A Justiça pede justiça

Autores: Guilherme Guimarães Feliciano e Rodrigo Trindade
Juízes estão mobilizados nesta quinta-feira (15), em todo o território nacional, não por privilégios, mas para que se faça cumprir a Constituição
Temos visto uma inusitada atenção de importantes segmentos da sociedade e da mídia para o tema da remuneração da magistratura.

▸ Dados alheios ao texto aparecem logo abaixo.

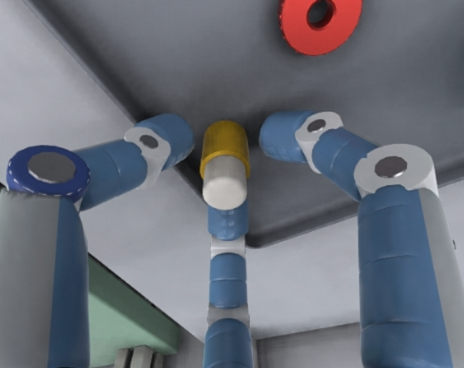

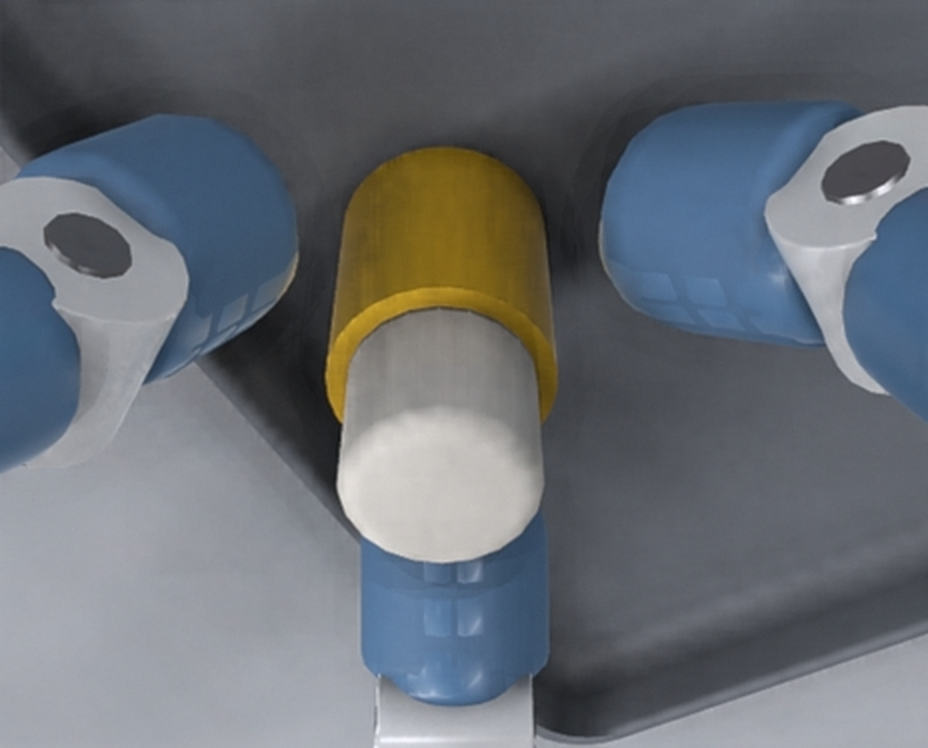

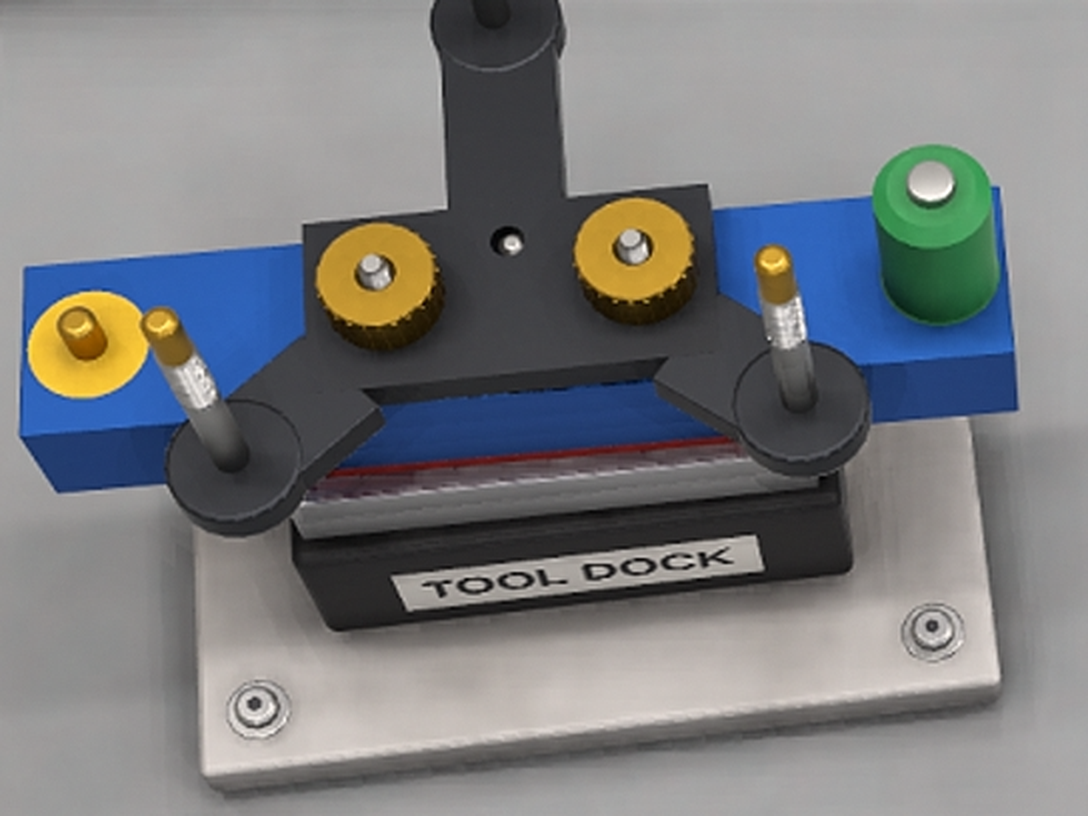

O que há de verdade?
Saiba o leitor que o “auxílio-moradia” do Judiciário é parcela indenizatória prevista em lei desde 1979.
Assim como se paga vale-transporte a quem tem carro, na perspectiva de minorar as despesas de deslocamento para o trabalho, a ajuda de custo para moradia alcança também quem tem imóvel próprio, independentemente de fatores pessoais.

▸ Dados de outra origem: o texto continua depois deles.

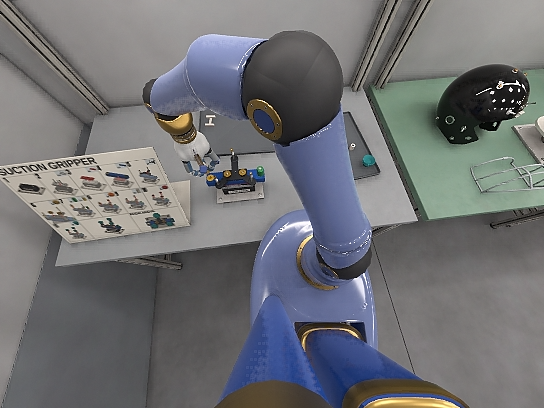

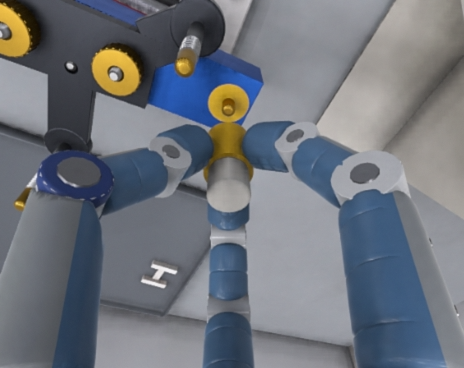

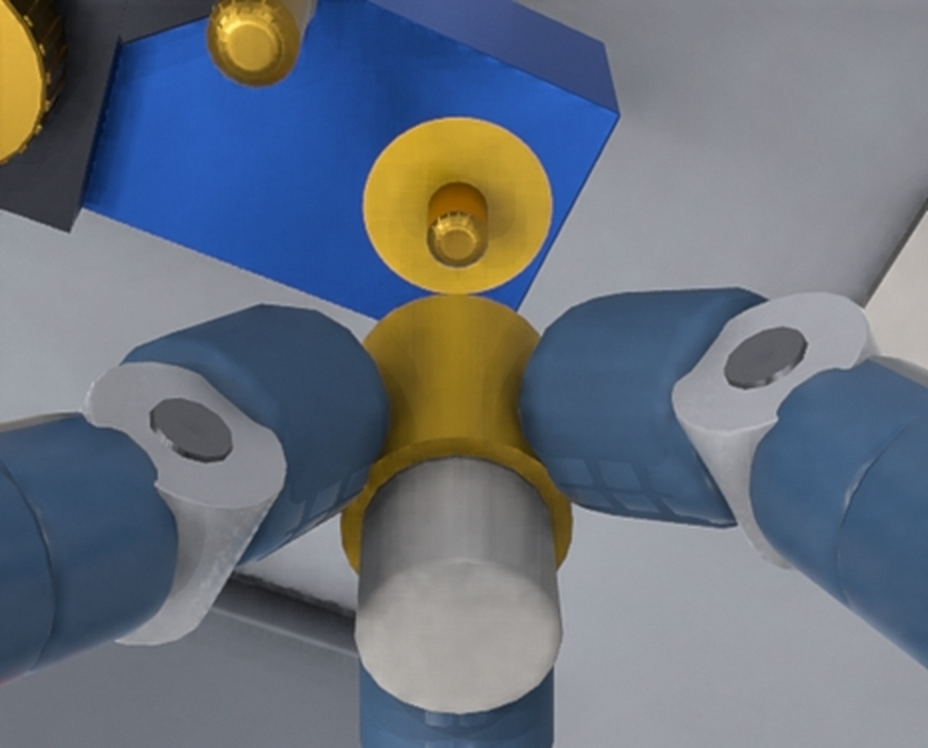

No caso dos juízes, a ajuda de custo para moradia liga-se, por um lado, à característica da transitoriedade de domicílio, e, por outro, ao dever legal de residir na sede da jurisdição (para o que deveriam ser providos imóveis funcionais, que praticamente não existem).
A parcela, ademais, não é “universal”; pela regulamentação do CNJ, não alcança juízes aposentados, bem como os que coabitam por matrimônio (apenas um receberá). Na Justiça da União, passou a ser pago somente em 2014.
É democrático pensar critérios diferentes para a configuração desse direito legal, como é republicano que o STF os (re)examine.
Contudo, há condições necessárias para que essa “revisão” não seja um mero ato autoritário de satisfação ao clamor público: (a) qualquer alteração substantiva deve seguir o devido trâmite legislativo, já que se trata de um direito legal; (b) mantido o dever de o magistrado residir na localidade onde trabalha —como ocorrerá—, despesas havidas para o estrito cumprimento desse dever terão de merecer algum equacionamento; e (c) qualquer que seja a solução final deverá alcançar todos os juízes do país, porque o estatuto jurídico da magistratura é um só. Logo, caberá lançar um olhar cuidadoso às parcelas indenizatórias que, sob criativas denominações, existam nos estados da federação, mas não na União.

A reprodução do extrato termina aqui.